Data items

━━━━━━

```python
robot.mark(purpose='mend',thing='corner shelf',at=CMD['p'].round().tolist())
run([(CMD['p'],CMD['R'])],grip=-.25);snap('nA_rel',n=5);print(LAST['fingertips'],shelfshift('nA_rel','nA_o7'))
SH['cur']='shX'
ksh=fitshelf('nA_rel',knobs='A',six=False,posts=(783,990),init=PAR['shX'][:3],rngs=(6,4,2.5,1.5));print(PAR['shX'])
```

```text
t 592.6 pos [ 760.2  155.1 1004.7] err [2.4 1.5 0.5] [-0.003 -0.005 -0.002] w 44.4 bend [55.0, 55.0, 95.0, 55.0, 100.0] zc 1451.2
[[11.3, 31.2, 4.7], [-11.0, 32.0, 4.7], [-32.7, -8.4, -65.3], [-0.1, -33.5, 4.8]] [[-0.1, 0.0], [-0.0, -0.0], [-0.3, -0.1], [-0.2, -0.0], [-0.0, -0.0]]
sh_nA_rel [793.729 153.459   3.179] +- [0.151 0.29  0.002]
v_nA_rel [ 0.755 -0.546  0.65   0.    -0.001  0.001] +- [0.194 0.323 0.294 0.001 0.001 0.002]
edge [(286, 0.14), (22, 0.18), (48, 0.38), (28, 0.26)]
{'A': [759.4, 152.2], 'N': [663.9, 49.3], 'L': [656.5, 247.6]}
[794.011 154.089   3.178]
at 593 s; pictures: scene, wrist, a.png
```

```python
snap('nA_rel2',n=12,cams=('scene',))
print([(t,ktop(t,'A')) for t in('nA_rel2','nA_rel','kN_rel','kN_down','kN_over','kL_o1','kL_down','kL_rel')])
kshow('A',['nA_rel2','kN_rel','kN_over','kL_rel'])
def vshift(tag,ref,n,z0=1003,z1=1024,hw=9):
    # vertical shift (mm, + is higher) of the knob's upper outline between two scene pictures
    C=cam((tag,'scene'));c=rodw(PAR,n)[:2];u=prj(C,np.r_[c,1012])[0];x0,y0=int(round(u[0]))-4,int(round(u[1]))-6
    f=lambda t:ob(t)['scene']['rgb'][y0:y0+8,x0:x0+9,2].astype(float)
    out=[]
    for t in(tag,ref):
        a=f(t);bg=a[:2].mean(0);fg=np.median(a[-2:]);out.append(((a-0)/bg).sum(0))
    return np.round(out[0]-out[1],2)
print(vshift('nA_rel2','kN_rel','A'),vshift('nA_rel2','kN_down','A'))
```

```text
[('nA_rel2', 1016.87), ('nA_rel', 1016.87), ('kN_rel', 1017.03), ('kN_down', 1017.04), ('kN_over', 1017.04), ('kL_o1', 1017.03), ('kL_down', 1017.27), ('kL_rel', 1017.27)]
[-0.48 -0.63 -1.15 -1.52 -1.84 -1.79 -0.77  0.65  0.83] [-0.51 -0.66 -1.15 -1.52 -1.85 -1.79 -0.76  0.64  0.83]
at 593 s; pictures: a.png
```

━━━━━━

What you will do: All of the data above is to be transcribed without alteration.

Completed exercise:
```python
robot.mark(purpose='mend',thing='corner shelf',at=CMD['p'].round().tolist())
run([(CMD['p'],CMD['R'])],grip=-.25);snap('nA_rel',n=5);print(LAST['fingertips'],shelfshift('nA_rel','nA_o7'))
SH['cur']='shX'
ksh=fitshelf('nA_rel',knobs='A',six=False,posts=(783,990),init=PAR['shX'][:3],rngs=(6,4,2.5,1.5));print(PAR['shX'])
```

```text
t 592.6 pos [ 760.2  155.1 1004.7] err [2.4 1.5 0.5] [-0.003 -0.005 -0.002] w 44.4 bend [55.0, 55.0, 95.0, 55.0, 100.0] zc 1451.2
[[11.3, 31.2, 4.7], [-11.0, 32.0, 4.7], [-32.7, -8.4, -65.3], [-0.1, -33.5, 4.8]] [[-0.1, 0.0], [-0.0, -0.0], [-0.3, -0.1], [-0.2, -0.0], [-0.0, -0.0]]
sh_nA_rel [793.729 153.459   3.179] +- [0.151 0.29  0.002]
v_nA_rel [ 0.755 -0.546  0.65   0.    -0.001  0.001] +- [0.194 0.323 0.294 0.001 0.001 0.002]
edge [(286, 0.14), (22, 0.18), (48, 0.38), (28, 0.26)]
{'A': [759.4, 152.2], 'N': [663.9, 49.3], 'L': [656.5, 247.6]}
[794.011 154.089   3.178]
at 593 s; pictures: scene, wrist, a.png
```

```python
snap('nA_rel2',n=12,cams=('scene',))
print([(t,ktop(t,'A')) for t in('nA_rel2','nA_rel','kN_rel','kN_down','kN_over','kL_o1','kL_down','kL_rel')])
kshow('A',['nA_rel2','kN_rel','kN_over','kL_rel'])
def vshift(tag,ref,n,z0=1003,z1=1024,hw=9):
    # vertical shift (mm, + is higher) of the knob's upper outline between two scene pictures
    C=cam((tag,'scene'));c=rodw(PAR,n)[:2];u=prj(C,np.r_[c,1012])[0];x0,y0=int(round(u[0]))-4,int(round(u[1]))-6
    f=lambda t:ob(t)['scene']['rgb'][y0:y0+8,x0:x0+9,2].astype(float)
    out=[]
    for t in(tag,ref):
        a=f(t);bg=a[:2].mean(0);fg=np.median(a[-2:]);out.append(((a-0)/bg).sum(0))
    return np.round(out[0]-out[1],2)
print(vshift('nA_rel2','kN_rel','A'),vshift('nA_rel2','kN_down','A'))
```

```text
[('nA_rel2', 1016.87), ('nA_rel', 1016.87), ('kN_rel', 1017.03), ('kN_down', 1017.04), ('kN_over', 1017.04), ('kL_o1', 1017.03), ('kL_down', 1017.27), ('kL_rel', 1017.27)]
[-0.48 -0.63 -1.15 -1.52 -1.84 -1.79 -0.77  0.65  0.83] [-0.51 -0.66 -1.15 -1.52 -1.85 -1.79 -0.76  0.64  0.83]
at 593 s; pictures: a.png
```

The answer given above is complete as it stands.